Анна Семеновна Великанова даже в горе производила внушительное впечатление и ничуть не выглядела сломленной. Типичная медицинская старуха: лицо худое, словно истончившееся и вытянувшееся от вечной стиснутости накрахмаленной шапочкой, фигура треугольно расширяется, точно вся оползает к низу, - это, должно быть, от сидения в кабинете на приеме больных; ноги массивные, распухшие - сказываются годы стояния за операционным столом. Руки с коротко обрезанными квадратными ногтями так темны и сморщены, будто старше своей обладательницы лет на двадцать. В эти руки страшно попасть, и в то же время пациенты, должно быть, доверяют им. Чувствуется, что эта решительная опытная старуха сделает любую процедуру или операцию, лежащую в сфере ее компетенции, ловко, быстро, может быть, больно, но сделает все как надо.
- Кого вы подозреваете в убийстве моего сына? - едва очутившись в кабинете Турецкого, рванулась Анна Семеновна к сути дела - по-хирургически, без деликатничанья, напролом. Турецкий даже подался назад, точно пытаясь избежать ее напора, а Слава Грязнов успокаивающе забубнил:
- Анна Семеновна, это мы хотим вас спросить, кого вы подозреваете! Да, кстати, вы присаживайтесь, пожалуйста.
- Моего сына убили, потому что он слишком много знал, - громко и уверенно изрекла Анна Семеновна, тяжело умащиваясь на стуле и пристраивая на коленях старую коричневую сумку в форме саквояжа, с латунно поблескивающим замком. С такими сумками, представляется, ходили чеховские земские врачи, и когда латунный замочек расщелкнулся под толстыми уверенными пальцами, Турецкому померещилось, что сейчас на белый свет явится бинт, фонендоскоп или скальпель. Но Анна Семеновна извлекла из коричневых недр застиранный сероватый платочек с неразличимым рисунком и промокнула им выступивший на лице, несмотря на холодную погоду, пот.
- Что же именно он знал? - не мог не спросить Александр Борисович.

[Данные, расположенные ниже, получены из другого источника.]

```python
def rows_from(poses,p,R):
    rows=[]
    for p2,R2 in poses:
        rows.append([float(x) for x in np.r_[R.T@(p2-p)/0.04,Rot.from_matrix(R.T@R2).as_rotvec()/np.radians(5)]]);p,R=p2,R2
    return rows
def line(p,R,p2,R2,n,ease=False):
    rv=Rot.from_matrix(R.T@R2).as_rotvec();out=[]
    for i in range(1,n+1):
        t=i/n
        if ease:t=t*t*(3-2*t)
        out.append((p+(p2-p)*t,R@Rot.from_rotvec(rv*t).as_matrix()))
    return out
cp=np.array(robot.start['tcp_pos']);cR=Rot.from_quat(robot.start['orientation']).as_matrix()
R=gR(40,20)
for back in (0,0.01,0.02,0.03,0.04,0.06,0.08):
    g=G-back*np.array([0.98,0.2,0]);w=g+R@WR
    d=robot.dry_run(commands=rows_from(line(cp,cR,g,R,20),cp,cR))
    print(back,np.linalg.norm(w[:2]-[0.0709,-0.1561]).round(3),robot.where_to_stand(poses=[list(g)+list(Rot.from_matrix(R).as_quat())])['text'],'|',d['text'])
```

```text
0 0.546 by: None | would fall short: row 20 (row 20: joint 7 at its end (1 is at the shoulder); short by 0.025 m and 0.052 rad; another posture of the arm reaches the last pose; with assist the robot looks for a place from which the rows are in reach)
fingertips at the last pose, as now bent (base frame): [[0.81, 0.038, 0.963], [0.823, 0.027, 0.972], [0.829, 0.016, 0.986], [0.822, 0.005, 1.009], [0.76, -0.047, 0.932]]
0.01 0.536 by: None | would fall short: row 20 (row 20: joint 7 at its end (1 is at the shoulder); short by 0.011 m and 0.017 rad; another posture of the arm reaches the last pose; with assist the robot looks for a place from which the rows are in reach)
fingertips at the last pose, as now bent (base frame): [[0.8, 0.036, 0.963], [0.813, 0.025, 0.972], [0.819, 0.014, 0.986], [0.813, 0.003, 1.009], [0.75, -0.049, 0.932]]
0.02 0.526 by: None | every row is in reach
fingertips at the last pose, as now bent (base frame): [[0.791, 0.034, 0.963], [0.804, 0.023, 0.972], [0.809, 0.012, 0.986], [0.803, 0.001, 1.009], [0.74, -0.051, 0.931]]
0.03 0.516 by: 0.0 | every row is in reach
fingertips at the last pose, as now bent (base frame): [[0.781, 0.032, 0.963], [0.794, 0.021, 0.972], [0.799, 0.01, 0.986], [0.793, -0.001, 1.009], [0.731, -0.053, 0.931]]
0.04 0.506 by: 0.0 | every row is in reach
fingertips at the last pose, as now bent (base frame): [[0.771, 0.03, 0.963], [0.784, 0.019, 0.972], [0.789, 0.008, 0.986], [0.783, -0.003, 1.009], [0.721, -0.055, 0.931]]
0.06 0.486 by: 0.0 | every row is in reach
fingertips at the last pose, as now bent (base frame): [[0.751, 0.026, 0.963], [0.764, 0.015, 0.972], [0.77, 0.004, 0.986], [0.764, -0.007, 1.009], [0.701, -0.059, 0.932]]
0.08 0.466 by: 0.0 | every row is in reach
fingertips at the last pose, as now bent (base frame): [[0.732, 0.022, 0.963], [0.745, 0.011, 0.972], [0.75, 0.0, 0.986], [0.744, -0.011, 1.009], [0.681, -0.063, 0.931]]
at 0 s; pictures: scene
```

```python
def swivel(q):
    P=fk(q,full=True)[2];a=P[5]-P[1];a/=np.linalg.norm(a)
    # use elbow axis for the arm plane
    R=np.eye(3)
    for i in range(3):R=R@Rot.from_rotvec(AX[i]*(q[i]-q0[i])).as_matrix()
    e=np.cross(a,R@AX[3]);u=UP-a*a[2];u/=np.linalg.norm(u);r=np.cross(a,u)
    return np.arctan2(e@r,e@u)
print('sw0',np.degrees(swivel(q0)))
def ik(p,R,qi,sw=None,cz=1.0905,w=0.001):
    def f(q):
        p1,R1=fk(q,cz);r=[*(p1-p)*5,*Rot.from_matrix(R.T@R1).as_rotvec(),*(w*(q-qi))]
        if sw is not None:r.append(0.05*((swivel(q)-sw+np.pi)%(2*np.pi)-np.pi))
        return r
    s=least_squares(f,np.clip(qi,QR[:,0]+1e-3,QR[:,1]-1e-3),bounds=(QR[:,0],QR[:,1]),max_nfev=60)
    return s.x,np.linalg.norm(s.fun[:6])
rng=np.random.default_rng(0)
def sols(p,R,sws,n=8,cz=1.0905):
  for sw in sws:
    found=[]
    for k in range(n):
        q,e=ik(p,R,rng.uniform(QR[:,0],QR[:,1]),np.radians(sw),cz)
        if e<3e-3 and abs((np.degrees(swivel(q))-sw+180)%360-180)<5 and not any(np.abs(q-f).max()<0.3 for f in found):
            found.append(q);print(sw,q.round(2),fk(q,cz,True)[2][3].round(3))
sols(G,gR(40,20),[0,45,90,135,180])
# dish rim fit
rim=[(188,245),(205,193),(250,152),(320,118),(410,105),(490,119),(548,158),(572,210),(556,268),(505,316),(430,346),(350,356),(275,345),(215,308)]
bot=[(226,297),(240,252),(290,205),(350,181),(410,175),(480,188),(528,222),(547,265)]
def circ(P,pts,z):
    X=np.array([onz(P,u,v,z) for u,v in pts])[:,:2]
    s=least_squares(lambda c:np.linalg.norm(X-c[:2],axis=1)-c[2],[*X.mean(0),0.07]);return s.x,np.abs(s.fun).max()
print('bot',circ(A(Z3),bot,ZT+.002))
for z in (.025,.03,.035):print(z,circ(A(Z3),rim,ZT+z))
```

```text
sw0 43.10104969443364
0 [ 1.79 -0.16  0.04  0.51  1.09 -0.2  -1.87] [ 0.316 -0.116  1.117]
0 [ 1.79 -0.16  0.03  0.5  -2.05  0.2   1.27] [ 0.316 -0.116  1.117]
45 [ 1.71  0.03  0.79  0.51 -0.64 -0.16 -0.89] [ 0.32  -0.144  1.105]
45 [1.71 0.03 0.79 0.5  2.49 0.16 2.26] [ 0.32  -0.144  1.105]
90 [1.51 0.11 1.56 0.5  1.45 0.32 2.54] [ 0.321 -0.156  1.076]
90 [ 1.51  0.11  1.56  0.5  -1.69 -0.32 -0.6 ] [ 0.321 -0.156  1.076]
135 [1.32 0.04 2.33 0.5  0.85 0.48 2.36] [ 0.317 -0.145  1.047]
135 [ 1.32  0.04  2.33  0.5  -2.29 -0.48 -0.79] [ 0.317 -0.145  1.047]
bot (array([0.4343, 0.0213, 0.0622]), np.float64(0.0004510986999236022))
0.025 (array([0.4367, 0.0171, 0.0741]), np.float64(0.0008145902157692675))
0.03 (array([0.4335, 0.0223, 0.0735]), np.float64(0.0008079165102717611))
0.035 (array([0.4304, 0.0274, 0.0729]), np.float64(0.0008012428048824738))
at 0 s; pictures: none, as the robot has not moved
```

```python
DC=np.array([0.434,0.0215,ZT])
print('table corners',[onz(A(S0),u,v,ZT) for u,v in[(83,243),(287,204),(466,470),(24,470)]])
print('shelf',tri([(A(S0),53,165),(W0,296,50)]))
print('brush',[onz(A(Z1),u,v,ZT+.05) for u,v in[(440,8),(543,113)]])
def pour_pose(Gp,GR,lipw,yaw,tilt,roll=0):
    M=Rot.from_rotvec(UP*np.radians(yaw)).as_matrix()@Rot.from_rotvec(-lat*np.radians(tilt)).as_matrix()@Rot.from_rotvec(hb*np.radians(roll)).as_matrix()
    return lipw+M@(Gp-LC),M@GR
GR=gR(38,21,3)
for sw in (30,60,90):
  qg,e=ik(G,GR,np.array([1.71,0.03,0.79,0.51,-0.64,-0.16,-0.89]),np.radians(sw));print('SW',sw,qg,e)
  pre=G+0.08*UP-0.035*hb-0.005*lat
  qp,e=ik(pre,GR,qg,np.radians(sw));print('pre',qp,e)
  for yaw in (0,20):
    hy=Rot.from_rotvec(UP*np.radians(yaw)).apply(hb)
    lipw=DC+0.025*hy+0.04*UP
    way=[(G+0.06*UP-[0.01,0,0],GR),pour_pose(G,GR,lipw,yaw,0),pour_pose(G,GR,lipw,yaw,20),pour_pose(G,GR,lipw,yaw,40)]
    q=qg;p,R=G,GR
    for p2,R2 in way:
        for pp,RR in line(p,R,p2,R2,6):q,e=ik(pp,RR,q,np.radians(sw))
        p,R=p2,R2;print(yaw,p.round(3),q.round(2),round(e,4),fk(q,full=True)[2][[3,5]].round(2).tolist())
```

- Все началось с Толиной клиники "Идеал", - игнорируя вопрос Турецкого, Великанова приступила к делу с другого конца. - Мне никогда не нравилась идея Толи уйти в "Идеал". Вопреки приоритетам нашей эпохи, когда все стремятся делать деньги и никто не хочет делать что-то еще, я всегда считала и продолжаю считать, что врач должен заниматься своей профессией. Медицина и бизнес - несовместимые вещи! Ранее я преподавала на факультете хирургии Первого московского медицинского института, который закончил и мой сын Анатолий, и советовала ему не лезть в коммерцию, а заниматься наукой. Ведь он был такой талантливый мальчик! - Великанова снова принялась клюющими движениями промакивать платком кожу лица. - Но Толю огорчало и даже нервировало, что хирургическая деятельность в институте "Омоложение", где он работал, не развивается. И потому, когда возникло предложение уйти в коммерческую организацию, он согласился, но поставил условие, что вскоре должен войти в долю…
- С кем?
- Он говорил мне, что открыли "Идеал" двое молодых шустрых бизнесменов. С ними у Толи через некоторое время начались трения. Учредители гнули свою бизнес-линию, а Толя и его врачи настаивали на развитии медицины. Скорее всего, идея моего сына требовала денежных вложений в новые зарубежные приборы, аппараты, инструментарий, а дельцов интересовало лишь одно - сверхприбыль! Правда, в чем конкретно была размолвка, я не вникала. Толя просто говорил мне, что у них расхождения в интересах, а я не настаивала на подробностях. Матери не должны лезть в жизнь взрослых сыновей…
- Вы не замечали, Анатолий в последнее время изменился? Было ли заметно, что у него неприятности?